Predictive Modelling (ODL) STATS5076
- Academic Session: 2024-25
- School: School of Mathematics and Statistics
- Credits: 10
- Level: Level 5 (SCQF level 11)
- Typically Offered: Semester 2
- Available to Visiting Students: No
- Taught Wholly by Distance Learning: Yes
- Collaborative Online International Learning: No
Short Description
This course introduces students to predictive models for regression and classification.
Timetable
The course mostly consists of asynchronous teaching material.
Requirements of Entry
The course is only available to online-distance learning students on the PGCert/PGDip/MSc in Data Analytics and Data Analytics for Government.
Excluded Courses
Linear Models 3
Statistics 3L: Linear Models
Regression Models (Level M)
Co-requisites
-/-
Assessment
100% Continuous Assessment
The continuous assessment will typically be made up of one class test, a report, and three homework exercises, including online quizzes. Full details are provided in the programme handbook.
Course Aims
The aims of this course are:
■ to introduce students to predictive modelling using multiple linear regression as a showcase;
■ to present some of the distributional theory underpinning the normal linear models and the associated methods for testing and interval estimation;
■ to explain how the design matrix of a linear model can be constructed to accommodate categorical covariates or, through basis expansions, non-linear effects;
■ to describe and contrast several common methods for model assessment as well as variable and model selection;
■ to show students how to implement these statistical methods using the R computer package.

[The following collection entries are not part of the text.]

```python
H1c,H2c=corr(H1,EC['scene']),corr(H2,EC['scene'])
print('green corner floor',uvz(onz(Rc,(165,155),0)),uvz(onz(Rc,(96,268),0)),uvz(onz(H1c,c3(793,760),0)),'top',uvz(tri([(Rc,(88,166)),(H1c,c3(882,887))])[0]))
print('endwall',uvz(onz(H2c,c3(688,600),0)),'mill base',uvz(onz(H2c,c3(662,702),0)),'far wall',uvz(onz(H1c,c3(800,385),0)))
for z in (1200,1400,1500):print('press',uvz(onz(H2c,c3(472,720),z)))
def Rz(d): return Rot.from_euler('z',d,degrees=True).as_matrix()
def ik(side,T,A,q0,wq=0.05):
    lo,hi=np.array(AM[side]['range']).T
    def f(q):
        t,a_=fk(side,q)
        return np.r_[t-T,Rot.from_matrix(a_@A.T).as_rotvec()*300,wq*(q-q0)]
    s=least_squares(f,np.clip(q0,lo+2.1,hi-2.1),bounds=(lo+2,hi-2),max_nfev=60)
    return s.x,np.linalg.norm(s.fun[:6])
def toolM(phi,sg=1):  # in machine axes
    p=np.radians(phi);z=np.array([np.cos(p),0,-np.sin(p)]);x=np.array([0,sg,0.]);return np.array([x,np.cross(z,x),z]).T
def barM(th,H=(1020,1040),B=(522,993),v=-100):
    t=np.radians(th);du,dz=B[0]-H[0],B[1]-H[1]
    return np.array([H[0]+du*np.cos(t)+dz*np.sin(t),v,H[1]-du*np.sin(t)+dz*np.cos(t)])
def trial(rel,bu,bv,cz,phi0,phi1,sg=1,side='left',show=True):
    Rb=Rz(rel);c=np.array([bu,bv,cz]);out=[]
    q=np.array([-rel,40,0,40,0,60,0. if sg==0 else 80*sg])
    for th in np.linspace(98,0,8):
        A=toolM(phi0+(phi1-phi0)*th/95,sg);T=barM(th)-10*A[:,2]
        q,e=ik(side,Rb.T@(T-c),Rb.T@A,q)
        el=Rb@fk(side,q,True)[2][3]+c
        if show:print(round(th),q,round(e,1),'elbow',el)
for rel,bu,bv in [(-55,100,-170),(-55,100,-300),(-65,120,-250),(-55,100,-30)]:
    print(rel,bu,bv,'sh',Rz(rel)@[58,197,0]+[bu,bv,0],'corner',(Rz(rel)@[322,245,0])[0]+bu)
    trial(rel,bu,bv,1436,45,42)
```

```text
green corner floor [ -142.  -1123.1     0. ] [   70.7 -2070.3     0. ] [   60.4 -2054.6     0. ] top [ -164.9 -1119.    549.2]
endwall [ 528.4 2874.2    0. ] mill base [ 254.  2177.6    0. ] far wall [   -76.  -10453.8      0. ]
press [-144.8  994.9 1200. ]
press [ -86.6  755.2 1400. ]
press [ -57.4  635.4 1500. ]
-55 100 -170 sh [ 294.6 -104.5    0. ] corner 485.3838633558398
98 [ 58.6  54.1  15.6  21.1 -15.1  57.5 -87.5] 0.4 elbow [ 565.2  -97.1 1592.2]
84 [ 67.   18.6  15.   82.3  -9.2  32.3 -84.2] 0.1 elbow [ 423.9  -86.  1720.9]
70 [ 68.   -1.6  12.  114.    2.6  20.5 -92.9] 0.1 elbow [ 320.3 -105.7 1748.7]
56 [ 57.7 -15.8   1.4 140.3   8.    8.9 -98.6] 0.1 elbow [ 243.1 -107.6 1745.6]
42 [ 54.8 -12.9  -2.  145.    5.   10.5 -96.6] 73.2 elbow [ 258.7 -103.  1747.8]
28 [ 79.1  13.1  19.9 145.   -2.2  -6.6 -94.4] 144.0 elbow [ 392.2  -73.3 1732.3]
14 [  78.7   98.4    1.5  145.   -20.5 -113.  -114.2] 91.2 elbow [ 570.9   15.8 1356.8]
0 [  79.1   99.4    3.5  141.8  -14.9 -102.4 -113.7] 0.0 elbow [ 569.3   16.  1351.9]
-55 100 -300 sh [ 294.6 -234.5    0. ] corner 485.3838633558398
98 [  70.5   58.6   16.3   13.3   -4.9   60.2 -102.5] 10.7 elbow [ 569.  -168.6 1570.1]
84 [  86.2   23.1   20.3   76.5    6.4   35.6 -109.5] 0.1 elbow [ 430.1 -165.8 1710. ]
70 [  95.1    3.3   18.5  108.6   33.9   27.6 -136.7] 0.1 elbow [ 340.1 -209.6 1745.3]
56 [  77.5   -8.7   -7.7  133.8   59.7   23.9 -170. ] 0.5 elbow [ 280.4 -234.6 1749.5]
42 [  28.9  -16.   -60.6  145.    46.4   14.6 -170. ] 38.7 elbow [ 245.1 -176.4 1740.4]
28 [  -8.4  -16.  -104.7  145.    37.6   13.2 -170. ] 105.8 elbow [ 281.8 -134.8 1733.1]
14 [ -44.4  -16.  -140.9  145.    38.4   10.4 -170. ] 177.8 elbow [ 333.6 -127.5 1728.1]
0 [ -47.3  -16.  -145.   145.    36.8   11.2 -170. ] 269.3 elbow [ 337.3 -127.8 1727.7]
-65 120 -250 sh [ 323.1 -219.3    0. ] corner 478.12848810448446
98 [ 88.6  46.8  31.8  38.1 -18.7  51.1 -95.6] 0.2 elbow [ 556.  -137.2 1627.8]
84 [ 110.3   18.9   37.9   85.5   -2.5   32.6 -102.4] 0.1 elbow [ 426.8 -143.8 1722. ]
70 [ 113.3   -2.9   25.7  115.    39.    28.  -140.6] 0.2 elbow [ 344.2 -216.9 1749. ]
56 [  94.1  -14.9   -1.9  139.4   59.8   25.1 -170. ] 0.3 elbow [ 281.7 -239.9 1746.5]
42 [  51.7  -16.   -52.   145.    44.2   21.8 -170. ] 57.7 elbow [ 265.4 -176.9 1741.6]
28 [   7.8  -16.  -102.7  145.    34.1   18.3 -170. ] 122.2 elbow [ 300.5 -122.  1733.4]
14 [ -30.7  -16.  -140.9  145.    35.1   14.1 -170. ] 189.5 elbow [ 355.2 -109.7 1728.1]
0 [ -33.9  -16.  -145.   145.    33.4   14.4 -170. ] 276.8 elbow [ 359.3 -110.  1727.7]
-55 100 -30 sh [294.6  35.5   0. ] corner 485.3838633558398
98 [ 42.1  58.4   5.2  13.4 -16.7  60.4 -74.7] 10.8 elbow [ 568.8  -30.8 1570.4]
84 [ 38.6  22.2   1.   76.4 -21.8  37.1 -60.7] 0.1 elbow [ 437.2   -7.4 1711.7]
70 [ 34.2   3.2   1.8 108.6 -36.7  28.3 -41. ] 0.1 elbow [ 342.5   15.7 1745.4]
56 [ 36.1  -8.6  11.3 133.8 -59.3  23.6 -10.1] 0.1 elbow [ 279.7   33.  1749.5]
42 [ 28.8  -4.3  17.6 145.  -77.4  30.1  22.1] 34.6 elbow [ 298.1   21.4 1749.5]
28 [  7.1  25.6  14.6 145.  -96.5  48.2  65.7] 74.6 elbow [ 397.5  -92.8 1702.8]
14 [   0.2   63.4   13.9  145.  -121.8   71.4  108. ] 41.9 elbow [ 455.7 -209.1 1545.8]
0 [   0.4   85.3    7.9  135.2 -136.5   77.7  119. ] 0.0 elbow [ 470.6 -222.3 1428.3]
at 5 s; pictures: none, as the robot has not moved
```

Intended Learning Outcomes of Course
By the end of this course students will be able to:
■ formulate normal linear models in vector-matrix notation and apply general results to derive ordinary least squares estimators in particular contexts;
■ construct a design matrix incorporating categorical covariates or covariates with a nonlinear effect;
■ derive, evaluate and interpret point and interval estimates of model parameters;
■ conduct and interpret hypothesis tests in the context of the Normal Linear Model;
■ derive, evaluate and interpret confidence and prediction intervals for the response at particular values of the explanatory variables;
■ assess the assumptions of a normal linear model using residual plots and diagnostics;
■ make use of and critique different methods for assessing the performance of a predictive model such R2 or AIC/BIC and use these for model or variable selection;
■ identify scenarios where data may be considered to be smooth functions and apply suitable data analysis techniques;
■ implement these statistical methods using the R computer package;
■ frame statistical conclusions clearly.
Minimum Requirement for Award of Credits
Students must submit at least 75% by weight of the components (including examinations) of the course's summative assessment.